“in order to settle any lingering unease about using such tools in physics” spoken like a true mathematician :D
I enjoyed the post a lot (at least the parts that didn’t pass right over my head). But I never met a physicist with lingering unease about dimensional analysis. We get that beaten into us until it’s as natural as breathing.
> But I never met a physicist with lingering unease about dimensional analysis.
There is very little that physicists have lingering unease about when it comes to (ab)using maths to get their way with the physical world.
Examples abound, and have actually led to many a new avenue in math.
Distributions (as in the Dirac distribution) are a very good example of this (IIRC convolution didn't have an identity and they needed one, and they just made up "functions" that were allowed to have infinite values as long as they had finite sums or something along those lines).
Math is just a tool, as long as the objects behave in the ways you need you can do whatever you want with math.
If your math objects breaks other properties of math that you don't use then it doesn't matter, you don't use those so your math is still correct.
A programmer analogy would be that you implement a special kind of list for your project, but don't implement the whole list interface because you don't need the rest. That makes the mathematicians fume, "it isn't a list!!!", and they invent a new interface name for your implementation, like "distribution" instead of function.
Speaking as former physicist, can only agree with you.
However, regarding the Dirac delta function an other generalized functions, even though they were introduced by physicists (I think Heaviside was an early proponent) in a hand wavy fashion, they were later put in rigorous mathematical footing in the theory of distributions. Distributions are nowadays used by mathematicians without any hesitation.
This also not the first instance of something like this, and it won't be the last. Physicists have come up with ad hoc methods that work, but they can't justify why with rigor. Some time later mathematicians formalize it and it becomes part of their tool set.
> they were later put in rigorous mathematical footing in the theory of distributions
Yeah some French dude called Laurent Schwarz that got the Fields medal for it.

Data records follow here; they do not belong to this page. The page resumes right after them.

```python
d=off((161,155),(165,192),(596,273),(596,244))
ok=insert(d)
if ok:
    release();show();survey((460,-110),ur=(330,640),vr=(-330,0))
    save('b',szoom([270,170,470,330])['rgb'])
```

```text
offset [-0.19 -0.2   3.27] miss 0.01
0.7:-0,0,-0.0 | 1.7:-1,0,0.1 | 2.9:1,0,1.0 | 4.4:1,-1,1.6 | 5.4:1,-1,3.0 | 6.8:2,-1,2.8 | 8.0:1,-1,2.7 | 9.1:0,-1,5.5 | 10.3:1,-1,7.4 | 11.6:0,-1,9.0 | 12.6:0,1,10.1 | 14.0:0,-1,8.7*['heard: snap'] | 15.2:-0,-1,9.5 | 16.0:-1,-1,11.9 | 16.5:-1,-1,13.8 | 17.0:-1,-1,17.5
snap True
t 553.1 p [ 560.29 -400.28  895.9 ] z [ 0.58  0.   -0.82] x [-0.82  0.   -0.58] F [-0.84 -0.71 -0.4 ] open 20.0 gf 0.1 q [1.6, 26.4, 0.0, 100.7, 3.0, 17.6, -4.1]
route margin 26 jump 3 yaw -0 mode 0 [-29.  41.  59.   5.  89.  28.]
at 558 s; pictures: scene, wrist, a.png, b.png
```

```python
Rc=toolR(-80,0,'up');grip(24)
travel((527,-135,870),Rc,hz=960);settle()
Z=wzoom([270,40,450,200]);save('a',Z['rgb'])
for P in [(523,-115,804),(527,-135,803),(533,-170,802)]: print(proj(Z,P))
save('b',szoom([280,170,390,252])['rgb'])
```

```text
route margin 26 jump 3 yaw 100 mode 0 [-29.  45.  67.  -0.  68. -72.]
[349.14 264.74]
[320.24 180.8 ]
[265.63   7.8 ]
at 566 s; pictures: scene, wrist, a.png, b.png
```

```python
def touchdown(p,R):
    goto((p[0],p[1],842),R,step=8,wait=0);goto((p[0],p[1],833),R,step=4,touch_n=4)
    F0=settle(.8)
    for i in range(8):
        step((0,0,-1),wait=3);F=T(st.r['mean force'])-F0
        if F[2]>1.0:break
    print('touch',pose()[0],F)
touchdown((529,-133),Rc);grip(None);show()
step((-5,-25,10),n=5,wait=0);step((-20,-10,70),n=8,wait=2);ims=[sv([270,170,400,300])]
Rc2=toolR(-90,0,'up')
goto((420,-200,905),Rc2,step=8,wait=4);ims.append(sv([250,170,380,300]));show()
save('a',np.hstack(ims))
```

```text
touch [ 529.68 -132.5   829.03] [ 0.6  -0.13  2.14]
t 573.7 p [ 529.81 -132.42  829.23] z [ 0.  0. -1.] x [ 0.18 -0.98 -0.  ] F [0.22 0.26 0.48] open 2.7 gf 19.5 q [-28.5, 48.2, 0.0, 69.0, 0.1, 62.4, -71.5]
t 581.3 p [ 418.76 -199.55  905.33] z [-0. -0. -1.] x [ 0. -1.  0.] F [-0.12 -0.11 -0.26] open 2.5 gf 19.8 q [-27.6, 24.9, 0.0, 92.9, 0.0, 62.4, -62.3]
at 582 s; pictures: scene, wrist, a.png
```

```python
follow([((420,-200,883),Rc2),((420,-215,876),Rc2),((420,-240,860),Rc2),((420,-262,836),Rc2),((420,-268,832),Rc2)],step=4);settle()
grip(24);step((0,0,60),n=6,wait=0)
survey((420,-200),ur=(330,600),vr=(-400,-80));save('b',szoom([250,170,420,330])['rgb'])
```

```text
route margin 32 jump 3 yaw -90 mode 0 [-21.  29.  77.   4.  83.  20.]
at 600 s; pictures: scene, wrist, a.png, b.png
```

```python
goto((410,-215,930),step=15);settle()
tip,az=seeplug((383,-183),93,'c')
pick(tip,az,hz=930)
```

IIRC he built the set of distributions as the dual vector space of the tiniest vector space he could think of: extremely well behaved functions (C-infinite functions with finite support - weird mathematical beasts that go to zero at the extremities of their support with all derivatives also going to zero there as well).
I never really managed to grok the intuition behind the formalization of Schwarz, whereas the hand-wavy physicist way is pretty straighforward to understand.
Yes, there is an often overlooked unit 1 at the heart of dimensional analysis.
It counts discrete things that combine as integers, but are not convertible (commensurate) between different instances of the unit, like apples and oranges.
A hen lays 3 eggs a week (1egg/T), and a car factory makes 4,000 cars a week (1car/T). Dimensional analysis says they are both 1/T, but we know they are really not commensurable.
P.S. Things that do not combine as integers: water drops (1+1=1); rabbits (1+1=2^t for some time constant t).
I enjoyed the post a lot (at least the parts that didn’t pass right over my head). But I never met a physicist with lingering unease about dimensional analysis. We get that beaten into us until it’s as natural as breathing.